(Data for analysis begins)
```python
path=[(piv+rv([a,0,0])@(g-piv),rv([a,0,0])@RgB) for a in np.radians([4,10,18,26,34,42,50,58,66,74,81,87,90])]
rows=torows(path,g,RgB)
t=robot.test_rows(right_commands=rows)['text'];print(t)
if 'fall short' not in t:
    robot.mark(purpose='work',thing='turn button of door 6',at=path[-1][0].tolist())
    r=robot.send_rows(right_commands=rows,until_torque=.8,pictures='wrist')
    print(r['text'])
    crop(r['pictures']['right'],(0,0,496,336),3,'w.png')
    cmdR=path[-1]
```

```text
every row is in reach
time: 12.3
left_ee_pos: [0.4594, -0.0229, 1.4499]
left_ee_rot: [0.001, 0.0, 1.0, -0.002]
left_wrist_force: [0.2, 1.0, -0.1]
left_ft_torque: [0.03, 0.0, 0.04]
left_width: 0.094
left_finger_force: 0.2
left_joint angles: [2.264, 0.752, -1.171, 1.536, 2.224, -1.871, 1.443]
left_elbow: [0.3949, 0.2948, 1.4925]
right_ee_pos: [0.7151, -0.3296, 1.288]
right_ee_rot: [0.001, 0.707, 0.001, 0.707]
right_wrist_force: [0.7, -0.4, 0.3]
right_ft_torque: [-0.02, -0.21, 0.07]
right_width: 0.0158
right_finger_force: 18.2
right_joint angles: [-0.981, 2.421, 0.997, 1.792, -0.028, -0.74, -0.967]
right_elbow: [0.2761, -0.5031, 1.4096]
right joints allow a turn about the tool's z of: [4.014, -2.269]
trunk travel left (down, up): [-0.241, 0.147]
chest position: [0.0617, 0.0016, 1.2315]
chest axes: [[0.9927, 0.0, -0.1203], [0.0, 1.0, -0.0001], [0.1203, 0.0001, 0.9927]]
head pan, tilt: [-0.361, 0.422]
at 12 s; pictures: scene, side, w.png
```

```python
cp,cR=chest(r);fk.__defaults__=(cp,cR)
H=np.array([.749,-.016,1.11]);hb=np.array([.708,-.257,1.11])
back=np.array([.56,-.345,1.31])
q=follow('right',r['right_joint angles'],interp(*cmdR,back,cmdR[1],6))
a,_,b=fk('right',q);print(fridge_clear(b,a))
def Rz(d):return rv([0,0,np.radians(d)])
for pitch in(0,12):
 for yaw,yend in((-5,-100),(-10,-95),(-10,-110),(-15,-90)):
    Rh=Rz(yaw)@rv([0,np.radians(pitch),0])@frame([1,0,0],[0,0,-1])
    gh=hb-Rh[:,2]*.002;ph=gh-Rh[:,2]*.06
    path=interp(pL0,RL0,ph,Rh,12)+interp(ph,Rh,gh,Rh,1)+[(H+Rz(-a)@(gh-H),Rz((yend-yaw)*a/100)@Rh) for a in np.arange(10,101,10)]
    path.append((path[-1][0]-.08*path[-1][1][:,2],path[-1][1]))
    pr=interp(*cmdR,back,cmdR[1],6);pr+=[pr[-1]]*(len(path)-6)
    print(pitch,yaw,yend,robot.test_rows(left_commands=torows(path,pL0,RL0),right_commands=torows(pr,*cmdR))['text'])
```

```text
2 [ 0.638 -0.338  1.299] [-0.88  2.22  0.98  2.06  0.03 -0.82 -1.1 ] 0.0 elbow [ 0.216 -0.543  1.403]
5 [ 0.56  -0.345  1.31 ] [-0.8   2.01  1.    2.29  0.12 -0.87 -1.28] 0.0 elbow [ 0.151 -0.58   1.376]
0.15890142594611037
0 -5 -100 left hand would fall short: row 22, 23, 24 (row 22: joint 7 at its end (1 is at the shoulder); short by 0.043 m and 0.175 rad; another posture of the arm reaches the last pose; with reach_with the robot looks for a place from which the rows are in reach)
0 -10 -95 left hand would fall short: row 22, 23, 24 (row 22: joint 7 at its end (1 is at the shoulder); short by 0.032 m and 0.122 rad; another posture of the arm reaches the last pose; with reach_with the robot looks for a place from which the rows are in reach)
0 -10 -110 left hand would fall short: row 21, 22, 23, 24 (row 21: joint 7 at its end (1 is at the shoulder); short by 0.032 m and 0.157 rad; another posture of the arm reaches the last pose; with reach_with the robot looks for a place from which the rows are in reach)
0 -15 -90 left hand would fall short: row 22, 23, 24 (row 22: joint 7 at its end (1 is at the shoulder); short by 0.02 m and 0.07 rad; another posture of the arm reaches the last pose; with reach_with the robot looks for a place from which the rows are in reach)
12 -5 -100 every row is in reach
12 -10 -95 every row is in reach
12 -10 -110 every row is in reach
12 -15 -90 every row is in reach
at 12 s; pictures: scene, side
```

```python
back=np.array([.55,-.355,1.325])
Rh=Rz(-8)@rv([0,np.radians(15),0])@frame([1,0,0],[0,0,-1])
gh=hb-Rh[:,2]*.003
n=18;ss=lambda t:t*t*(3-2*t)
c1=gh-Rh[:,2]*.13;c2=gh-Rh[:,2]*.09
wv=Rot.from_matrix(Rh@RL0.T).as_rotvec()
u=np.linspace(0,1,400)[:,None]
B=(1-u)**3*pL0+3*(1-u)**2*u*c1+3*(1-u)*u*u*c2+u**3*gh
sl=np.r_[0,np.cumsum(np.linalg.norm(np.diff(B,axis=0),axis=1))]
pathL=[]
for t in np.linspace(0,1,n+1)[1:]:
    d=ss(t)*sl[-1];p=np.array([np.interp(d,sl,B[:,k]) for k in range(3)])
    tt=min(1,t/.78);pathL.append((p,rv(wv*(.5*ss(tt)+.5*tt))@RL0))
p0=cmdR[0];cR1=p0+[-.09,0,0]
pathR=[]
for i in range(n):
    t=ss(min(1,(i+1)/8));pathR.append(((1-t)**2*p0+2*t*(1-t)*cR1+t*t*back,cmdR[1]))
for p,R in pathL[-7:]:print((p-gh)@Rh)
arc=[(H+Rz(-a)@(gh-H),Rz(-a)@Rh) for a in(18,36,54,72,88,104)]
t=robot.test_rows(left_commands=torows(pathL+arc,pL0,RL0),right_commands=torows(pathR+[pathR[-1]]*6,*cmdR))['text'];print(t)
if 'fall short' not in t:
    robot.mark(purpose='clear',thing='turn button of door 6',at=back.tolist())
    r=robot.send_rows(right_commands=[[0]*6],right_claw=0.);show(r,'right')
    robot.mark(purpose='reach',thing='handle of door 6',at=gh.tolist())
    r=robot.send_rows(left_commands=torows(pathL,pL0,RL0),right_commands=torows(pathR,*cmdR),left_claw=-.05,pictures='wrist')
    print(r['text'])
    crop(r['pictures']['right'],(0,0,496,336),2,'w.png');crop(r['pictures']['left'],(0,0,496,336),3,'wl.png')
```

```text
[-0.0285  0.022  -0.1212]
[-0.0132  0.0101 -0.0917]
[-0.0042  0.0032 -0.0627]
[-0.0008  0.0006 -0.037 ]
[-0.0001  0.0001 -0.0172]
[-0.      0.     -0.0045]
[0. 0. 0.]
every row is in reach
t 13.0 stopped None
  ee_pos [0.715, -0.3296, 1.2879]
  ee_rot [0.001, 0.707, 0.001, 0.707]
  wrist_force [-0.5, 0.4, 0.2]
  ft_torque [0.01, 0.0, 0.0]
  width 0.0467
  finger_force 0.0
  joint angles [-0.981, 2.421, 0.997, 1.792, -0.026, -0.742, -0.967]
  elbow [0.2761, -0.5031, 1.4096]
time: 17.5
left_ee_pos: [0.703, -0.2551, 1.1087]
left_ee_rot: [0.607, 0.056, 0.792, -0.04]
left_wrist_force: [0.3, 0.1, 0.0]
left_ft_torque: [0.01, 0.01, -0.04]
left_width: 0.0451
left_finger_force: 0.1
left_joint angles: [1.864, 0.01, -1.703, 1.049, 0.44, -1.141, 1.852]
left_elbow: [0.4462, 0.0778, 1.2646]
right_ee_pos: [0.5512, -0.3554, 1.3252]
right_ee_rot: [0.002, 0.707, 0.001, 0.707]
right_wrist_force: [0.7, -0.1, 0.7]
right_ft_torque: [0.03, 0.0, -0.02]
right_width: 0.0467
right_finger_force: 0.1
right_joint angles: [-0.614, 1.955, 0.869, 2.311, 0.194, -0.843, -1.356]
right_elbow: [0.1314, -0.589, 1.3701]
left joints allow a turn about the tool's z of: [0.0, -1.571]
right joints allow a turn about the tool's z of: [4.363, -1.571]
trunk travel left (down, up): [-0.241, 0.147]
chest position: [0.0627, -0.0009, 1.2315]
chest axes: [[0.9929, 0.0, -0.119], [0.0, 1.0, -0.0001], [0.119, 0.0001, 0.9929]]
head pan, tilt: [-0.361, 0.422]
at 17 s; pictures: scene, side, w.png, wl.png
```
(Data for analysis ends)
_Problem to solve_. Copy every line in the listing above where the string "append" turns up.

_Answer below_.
    path.append((path[-1][0]-.08*path[-1][1][:,2],path[-1][1]))
    tt=min(1,t/.78);pathL.append((p,rv(wv*(.5*ss(tt)+.5*tt))@RL0))
    t=ss(min(1,(i+1)/8));pathR.append(((1-t)**2*p0+2*t*(1-t)*cR1+t*t*back,cmdR[1]))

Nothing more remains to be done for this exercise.